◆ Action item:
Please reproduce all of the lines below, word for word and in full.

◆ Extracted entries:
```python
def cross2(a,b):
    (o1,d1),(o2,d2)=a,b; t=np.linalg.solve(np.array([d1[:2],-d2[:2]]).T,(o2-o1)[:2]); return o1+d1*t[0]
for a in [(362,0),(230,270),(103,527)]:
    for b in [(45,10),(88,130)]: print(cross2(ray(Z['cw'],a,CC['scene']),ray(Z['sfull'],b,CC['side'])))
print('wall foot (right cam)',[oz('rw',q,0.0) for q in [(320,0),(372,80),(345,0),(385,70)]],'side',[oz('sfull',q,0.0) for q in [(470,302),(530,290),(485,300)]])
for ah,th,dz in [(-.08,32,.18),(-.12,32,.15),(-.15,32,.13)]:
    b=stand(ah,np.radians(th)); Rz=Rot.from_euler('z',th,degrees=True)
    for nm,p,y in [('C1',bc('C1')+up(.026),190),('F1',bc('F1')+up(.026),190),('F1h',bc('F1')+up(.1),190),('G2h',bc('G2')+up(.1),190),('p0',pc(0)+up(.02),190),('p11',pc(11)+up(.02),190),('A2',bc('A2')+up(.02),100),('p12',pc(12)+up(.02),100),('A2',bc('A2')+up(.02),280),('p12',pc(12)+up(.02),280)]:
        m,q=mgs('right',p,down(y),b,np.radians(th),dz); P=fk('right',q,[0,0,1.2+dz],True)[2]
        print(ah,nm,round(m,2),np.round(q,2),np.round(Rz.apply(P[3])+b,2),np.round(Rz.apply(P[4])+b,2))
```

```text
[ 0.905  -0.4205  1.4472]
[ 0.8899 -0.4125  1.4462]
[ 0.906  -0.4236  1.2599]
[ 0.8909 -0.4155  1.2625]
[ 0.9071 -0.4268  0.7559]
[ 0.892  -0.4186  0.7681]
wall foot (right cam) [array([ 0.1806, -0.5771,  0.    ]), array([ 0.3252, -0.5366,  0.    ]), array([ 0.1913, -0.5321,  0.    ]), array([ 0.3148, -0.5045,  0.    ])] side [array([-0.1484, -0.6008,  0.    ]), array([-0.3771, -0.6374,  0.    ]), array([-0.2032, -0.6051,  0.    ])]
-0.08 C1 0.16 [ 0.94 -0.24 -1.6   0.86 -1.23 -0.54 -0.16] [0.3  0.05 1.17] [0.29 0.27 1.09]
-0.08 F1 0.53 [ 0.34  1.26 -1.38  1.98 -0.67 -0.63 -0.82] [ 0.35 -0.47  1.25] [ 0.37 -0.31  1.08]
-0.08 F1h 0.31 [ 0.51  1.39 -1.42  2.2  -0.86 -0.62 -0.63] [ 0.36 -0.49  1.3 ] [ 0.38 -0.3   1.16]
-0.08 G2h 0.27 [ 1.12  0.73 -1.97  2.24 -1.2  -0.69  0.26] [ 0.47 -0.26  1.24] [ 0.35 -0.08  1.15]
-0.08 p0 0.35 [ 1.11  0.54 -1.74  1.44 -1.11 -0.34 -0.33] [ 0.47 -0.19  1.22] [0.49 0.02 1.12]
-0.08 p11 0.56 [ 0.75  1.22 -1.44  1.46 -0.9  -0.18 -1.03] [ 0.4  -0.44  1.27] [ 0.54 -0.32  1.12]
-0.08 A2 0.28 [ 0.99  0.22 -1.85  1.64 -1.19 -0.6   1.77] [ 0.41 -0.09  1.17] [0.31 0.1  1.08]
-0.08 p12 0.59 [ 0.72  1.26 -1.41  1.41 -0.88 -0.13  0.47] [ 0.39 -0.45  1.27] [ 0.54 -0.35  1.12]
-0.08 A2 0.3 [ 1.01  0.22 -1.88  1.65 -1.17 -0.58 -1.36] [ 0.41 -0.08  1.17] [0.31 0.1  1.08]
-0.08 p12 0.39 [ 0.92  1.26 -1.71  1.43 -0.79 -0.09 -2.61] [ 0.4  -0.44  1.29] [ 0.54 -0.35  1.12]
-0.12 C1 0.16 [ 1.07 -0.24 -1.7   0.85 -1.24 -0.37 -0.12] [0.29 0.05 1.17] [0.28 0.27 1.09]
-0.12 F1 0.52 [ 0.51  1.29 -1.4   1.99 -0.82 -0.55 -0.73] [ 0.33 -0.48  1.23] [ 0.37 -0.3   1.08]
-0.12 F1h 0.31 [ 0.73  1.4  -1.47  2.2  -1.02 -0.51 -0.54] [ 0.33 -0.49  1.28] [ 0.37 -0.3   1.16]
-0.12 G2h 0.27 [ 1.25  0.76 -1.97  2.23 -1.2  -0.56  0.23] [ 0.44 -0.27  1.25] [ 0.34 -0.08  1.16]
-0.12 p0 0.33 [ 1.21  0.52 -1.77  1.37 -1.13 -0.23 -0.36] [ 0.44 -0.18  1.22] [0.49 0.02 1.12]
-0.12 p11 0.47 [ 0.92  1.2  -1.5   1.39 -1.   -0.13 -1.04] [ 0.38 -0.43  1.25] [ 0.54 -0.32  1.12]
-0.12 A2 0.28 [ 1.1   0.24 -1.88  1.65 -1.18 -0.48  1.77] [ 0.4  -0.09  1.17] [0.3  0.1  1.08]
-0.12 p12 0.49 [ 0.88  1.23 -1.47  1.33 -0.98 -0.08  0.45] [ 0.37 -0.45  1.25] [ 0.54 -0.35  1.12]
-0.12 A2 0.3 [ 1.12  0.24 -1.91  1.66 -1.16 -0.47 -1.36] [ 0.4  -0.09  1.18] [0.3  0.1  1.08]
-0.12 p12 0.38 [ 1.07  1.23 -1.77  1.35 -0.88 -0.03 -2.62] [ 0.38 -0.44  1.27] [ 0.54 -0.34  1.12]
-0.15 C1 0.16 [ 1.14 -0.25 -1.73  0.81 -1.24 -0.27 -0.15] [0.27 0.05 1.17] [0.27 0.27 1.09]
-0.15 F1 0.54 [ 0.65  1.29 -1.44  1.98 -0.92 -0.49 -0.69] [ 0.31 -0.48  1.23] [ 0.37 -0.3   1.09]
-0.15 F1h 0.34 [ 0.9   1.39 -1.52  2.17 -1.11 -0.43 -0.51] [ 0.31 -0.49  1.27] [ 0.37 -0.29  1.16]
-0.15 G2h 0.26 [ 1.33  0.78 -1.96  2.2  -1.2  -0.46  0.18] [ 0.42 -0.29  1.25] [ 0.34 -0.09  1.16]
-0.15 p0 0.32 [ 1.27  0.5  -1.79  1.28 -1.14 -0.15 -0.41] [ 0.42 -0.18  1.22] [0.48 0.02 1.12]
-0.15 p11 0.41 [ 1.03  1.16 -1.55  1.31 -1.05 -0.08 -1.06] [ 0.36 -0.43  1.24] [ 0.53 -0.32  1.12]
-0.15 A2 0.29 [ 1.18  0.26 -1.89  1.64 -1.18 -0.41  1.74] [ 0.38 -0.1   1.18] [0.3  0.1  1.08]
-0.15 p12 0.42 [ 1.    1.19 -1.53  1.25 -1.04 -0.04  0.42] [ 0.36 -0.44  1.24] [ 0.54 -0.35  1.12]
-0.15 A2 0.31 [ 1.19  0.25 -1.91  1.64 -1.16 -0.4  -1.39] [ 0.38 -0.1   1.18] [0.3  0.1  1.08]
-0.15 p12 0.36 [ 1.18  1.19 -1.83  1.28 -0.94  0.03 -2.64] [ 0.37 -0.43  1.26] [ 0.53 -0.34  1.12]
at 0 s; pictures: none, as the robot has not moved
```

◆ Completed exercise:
```python
def cross2(a,b):
    (o1,d1),(o2,d2)=a,b; t=np.linalg.solve(np.array([d1[:2],-d2[:2]]).T,(o2-o1)[:2]); return o1+d1*t[0]
for a in [(362,0),(230,270),(103,527)]:
    for b in [(45,10),(88,130)]: print(cross2(ray(Z['cw'],a,CC['scene']),ray(Z['sfull'],b,CC['side'])))
print('wall foot (right cam)',[oz('rw',q,0.0) for q in [(320,0),(372,80),(345,0),(385,70)]],'side',[oz('sfull',q,0.0) for q in [(470,302),(530,290),(485,300)]])
for ah,th,dz in [(-.08,32,.18),(-.12,32,.15),(-.15,32,.13)]:
    b=stand(ah,np.radians(th)); Rz=Rot.from_euler('z',th,degrees=True)
    for nm,p,y in [('C1',bc('C1')+up(.026),190),('F1',bc('F1')+up(.026),190),('F1h',bc('F1')+up(.1),190),('G2h',bc('G2')+up(.1),190),('p0',pc(0)+up(.02),190),('p11',pc(11)+up(.02),190),('A2',bc('A2')+up(.02),100),('p12',pc(12)+up(.02),100),('A2',bc('A2')+up(.02),280),('p12',pc(12)+up(.02),280)]:
        m,q=mgs('right',p,down(y),b,np.radians(th),dz); P=fk('right',q,[0,0,1.2+dz],True)[2]
        print(ah,nm,round(m,2),np.round(q,2),np.round(Rz.apply(P[3])+b,2),np.round(Rz.apply(P[4])+b,2))
```

```text
[ 0.905  -0.4205  1.4472]
[ 0.8899 -0.4125  1.4462]
[ 0.906  -0.4236  1.2599]
[ 0.8909 -0.4155  1.2625]
[ 0.9071 -0.4268  0.7559]
[ 0.892  -0.4186  0.7681]
wall foot (right cam) [array([ 0.1806, -0.5771,  0.    ]), array([ 0.3252, -0.5366,  0.    ]), array([ 0.1913, -0.5321,  0.    ]), array([ 0.3148, -0.5045,  0.    ])] side [array([-0.1484, -0.6008,  0.    ]), array([-0.3771, -0.6374,  0.    ]), array([-0.2032, -0.6051,  0.    ])]
-0.08 C1 0.16 [ 0.94 -0.24 -1.6   0.86 -1.23 -0.54 -0.16] [0.3  0.05 1.17] [0.29 0.27 1.09]
-0.08 F1 0.53 [ 0.34  1.26 -1.38  1.98 -0.67 -0.63 -0.82] [ 0.35 -0.47  1.25] [ 0.37 -0.31  1.08]
-0.08 F1h 0.31 [ 0.51  1.39 -1.42  2.2  -0.86 -0.62 -0.63] [ 0.36 -0.49  1.3 ] [ 0.38 -0.3   1.16]
-0.08 G2h 0.27 [ 1.12  0.73 -1.97  2.24 -1.2  -0.69  0.26] [ 0.47 -0.26  1.24] [ 0.35 -0.08  1.15]
-0.08 p0 0.35 [ 1.11  0.54 -1.74  1.44 -1.11 -0.34 -0.33] [ 0.47 -0.19  1.22] [0.49 0.02 1.12]
-0.08 p11 0.56 [ 0.75  1.22 -1.44  1.46 -0.9  -0.18 -1.03] [ 0.4  -0.44  1.27] [ 0.54 -0.32  1.12]
-0.08 A2 0.28 [ 0.99  0.22 -1.85  1.64 -1.19 -0.6   1.77] [ 0.41 -0.09  1.17] [0.31 0.1  1.08]
-0.08 p12 0.59 [ 0.72  1.26 -1.41  1.41 -0.88 -0.13  0.47] [ 0.39 -0.45  1.27] [ 0.54 -0.35  1.12]
-0.08 A2 0.3 [ 1.01  0.22 -1.88  1.65 -1.17 -0.58 -1.36] [ 0.41 -0.08  1.17] [0.31 0.1  1.08]
-0.08 p12 0.39 [ 0.92  1.26 -1.71  1.43 -0.79 -0.09 -2.61] [ 0.4  -0.44  1.29] [ 0.54 -0.35  1.12]
-0.12 C1 0.16 [ 1.07 -0.24 -1.7   0.85 -1.24 -0.37 -0.12] [0.29 0.05 1.17] [0.28 0.27 1.09]
-0.12 F1 0.52 [ 0.51  1.29 -1.4   1.99 -0.82 -0.55 -0.73] [ 0.33 -0.48  1.23] [ 0.37 -0.3   1.08]
-0.12 F1h 0.31 [ 0.73  1.4  -1.47  2.2  -1.02 -0.51 -0.54] [ 0.33 -0.49  1.28] [ 0.37 -0.3   1.16]
-0.12 G2h 0.27 [ 1.25  0.76 -1.97  2.23 -1.2  -0.56  0.23] [ 0.44 -0.27  1.25] [ 0.34 -0.08  1.16]
-0.12 p0 0.33 [ 1.21  0.52 -1.77  1.37 -1.13 -0.23 -0.36] [ 0.44 -0.18  1.22] [0.49 0.02 1.12]
-0.12 p11 0.47 [ 0.92  1.2  -1.5   1.39 -1.   -0.13 -1.04] [ 0.38 -0.43  1.25] [ 0.54 -0.32  1.12]
-0.12 A2 0.28 [ 1.1   0.24 -1.88  1.65 -1.18 -0.48  1.77] [ 0.4  -0.09  1.17] [0.3  0.1  1.08]
-0.12 p12 0.49 [ 0.88  1.23 -1.47  1.33 -0.98 -0.08  0.45] [ 0.37 -0.45  1.25] [ 0.54 -0.35  1.12]
-0.12 A2 0.3 [ 1.12  0.24 -1.91  1.66 -1.16 -0.47 -1.36] [ 0.4  -0.09  1.18] [0.3  0.1  1.08]
-0.12 p12 0.38 [ 1.07  1.23 -1.77  1.35 -0.88 -0.03 -2.62] [ 0.38 -0.44  1.27] [ 0.54 -0.34  1.12]
-0.15 C1 0.16 [ 1.14 -0.25 -1.73  0.81 -1.24 -0.27 -0.15] [0.27 0.05 1.17] [0.27 0.27 1.09]
-0.15 F1 0.54 [ 0.65  1.29 -1.44  1.98 -0.92 -0.49 -0.69] [ 0.31 -0.48  1.23] [ 0.37 -0.3   1.09]
-0.15 F1h 0.34 [ 0.9   1.39 -1.52  2.17 -1.11 -0.43 -0.51] [ 0.31 -0.49  1.27] [ 0.37 -0.29  1.16]
-0.15 G2h 0.26 [ 1.33  0.78 -1.96  2.2  -1.2  -0.46  0.18] [ 0.42 -0.29  1.25] [ 0.34 -0.09  1.16]
-0.15 p0 0.32 [ 1.27  0.5  -1.79  1.28 -1.14 -0.15 -0.41] [ 0.42 -0.18  1.22] [0.48 0.02 1.12]
-0.15 p11 0.41 [ 1.03  1.16 -1.55  1.31 -1.05 -0.08 -1.06] [ 0.36 -0.43  1.24] [ 0.53 -0.32  1.12]
-0.15 A2 0.29 [ 1.18  0.26 -1.89  1.64 -1.18 -0.41  1.74] [ 0.38 -0.1   1.18] [0.3  0.1  1.08]
-0.15 p12 0.42 [ 1.    1.19 -1.53  1.25 -1.04 -0.04  0.42] [ 0.36 -0.44  1.24] [ 0.54 -0.35  1.12]
-0.15 A2 0.31 [ 1.19  0.25 -1.91  1.64 -1.16 -0.4  -1.39] [ 0.38 -0.1   1.18] [0.3  0.1  1.08]
-0.15 p12 0.36 [ 1.18  1.19 -1.83  1.28 -0.94  0.03 -2.64] [ 0.37 -0.43  1.26] [ 0.53 -0.34  1.12]
at 0 s; pictures: none, as the robot has not moved
```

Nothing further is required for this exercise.